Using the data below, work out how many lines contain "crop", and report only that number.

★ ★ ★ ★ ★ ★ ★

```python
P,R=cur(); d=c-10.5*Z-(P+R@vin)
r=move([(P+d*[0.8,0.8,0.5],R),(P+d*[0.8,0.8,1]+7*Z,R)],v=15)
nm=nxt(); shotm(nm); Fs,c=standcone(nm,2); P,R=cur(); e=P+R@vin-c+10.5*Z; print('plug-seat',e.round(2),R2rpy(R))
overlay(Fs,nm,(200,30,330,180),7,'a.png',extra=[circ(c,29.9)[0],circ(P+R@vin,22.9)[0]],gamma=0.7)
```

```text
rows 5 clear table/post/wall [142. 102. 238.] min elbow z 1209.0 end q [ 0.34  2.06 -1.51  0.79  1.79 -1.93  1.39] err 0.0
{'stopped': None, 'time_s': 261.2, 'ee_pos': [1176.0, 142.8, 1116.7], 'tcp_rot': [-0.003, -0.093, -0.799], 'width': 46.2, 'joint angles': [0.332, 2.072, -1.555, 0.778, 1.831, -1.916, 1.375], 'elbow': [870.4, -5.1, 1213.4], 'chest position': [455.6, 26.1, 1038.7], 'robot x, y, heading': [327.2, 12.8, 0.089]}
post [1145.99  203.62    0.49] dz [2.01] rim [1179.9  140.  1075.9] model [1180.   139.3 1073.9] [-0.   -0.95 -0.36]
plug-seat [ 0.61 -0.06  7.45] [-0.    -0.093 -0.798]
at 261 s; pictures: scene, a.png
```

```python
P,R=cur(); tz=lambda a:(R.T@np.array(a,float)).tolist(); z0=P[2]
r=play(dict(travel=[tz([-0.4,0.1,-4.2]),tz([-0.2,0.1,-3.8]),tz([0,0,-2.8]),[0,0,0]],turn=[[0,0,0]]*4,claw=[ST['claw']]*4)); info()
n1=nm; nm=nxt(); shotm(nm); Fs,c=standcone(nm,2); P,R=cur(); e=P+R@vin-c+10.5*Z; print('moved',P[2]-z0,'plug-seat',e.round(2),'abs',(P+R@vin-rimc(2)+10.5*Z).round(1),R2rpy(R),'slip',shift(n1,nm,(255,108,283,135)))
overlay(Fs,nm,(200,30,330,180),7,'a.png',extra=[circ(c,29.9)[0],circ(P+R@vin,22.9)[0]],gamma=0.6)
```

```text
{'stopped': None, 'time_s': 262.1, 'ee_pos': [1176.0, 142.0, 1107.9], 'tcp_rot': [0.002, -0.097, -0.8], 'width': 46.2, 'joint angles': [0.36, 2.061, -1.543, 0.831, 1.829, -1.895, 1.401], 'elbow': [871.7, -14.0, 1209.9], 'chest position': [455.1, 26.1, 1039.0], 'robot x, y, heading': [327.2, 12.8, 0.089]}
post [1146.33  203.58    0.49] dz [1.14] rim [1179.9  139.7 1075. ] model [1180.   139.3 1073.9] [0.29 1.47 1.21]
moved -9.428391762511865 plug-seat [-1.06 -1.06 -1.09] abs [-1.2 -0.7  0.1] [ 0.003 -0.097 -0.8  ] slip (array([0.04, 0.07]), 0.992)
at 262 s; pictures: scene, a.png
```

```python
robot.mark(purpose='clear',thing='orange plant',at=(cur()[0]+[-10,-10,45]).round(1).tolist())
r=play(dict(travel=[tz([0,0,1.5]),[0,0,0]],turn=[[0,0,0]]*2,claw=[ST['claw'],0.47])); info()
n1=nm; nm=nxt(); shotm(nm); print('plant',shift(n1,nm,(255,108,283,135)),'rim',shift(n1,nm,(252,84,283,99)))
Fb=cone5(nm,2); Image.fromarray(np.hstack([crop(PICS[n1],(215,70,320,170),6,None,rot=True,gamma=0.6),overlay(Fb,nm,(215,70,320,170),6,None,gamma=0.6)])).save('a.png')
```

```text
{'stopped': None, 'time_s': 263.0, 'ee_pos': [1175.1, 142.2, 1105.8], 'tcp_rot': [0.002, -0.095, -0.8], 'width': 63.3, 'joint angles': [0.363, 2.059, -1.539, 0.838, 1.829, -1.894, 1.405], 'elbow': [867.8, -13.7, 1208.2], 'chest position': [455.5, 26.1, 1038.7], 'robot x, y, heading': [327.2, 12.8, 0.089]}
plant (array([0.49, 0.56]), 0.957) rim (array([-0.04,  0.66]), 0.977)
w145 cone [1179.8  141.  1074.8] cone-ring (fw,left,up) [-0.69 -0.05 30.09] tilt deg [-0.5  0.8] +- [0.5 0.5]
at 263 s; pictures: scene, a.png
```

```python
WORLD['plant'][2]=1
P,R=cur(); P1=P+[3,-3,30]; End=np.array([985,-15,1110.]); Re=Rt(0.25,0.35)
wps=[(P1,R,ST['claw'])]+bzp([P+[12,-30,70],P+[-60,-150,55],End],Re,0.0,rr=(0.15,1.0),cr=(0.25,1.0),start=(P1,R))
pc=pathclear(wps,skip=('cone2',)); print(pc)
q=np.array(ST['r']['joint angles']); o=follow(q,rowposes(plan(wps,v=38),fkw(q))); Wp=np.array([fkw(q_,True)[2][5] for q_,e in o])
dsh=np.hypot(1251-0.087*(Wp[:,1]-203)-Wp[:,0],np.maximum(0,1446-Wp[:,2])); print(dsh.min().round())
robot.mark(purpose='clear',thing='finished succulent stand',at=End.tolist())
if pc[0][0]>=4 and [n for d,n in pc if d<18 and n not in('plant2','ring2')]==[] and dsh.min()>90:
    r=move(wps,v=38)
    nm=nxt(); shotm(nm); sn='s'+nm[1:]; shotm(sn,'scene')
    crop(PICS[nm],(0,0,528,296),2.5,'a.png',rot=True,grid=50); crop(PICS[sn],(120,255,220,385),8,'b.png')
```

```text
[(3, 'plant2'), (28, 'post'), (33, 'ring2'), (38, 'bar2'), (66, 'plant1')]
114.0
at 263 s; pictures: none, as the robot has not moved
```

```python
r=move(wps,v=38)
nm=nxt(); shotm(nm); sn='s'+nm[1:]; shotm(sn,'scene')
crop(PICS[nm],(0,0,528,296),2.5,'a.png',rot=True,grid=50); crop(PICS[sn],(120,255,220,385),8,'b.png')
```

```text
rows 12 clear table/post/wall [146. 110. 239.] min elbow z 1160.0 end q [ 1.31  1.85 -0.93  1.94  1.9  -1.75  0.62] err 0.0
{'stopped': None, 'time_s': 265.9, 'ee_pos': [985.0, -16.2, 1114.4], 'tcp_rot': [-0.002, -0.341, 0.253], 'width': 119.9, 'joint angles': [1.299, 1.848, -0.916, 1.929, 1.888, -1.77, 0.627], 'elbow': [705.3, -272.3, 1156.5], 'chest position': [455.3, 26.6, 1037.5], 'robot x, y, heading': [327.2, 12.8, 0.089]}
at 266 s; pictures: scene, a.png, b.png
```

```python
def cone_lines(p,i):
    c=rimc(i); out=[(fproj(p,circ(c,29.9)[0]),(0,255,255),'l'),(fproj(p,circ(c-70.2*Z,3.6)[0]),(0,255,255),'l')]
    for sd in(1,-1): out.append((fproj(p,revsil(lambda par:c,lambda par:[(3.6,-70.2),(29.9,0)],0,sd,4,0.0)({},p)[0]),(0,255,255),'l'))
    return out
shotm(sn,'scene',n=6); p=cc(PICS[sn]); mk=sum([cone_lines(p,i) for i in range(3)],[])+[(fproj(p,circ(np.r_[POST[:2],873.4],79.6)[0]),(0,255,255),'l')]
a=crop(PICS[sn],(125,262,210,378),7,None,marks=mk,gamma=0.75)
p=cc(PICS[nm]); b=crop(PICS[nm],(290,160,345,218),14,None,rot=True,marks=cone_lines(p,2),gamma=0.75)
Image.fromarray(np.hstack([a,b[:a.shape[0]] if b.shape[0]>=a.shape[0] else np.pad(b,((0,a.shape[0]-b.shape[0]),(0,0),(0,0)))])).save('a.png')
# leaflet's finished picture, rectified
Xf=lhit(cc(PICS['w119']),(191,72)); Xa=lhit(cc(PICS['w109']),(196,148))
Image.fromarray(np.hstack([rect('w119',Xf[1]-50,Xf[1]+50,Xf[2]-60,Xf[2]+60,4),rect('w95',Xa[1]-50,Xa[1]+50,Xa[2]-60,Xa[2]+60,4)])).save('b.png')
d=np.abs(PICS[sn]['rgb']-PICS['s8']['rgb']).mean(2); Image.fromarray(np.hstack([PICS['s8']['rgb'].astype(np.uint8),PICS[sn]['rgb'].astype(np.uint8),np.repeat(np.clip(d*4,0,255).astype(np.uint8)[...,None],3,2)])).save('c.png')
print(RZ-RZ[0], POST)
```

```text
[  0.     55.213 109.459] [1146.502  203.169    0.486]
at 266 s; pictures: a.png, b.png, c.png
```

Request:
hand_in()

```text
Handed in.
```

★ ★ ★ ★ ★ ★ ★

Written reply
5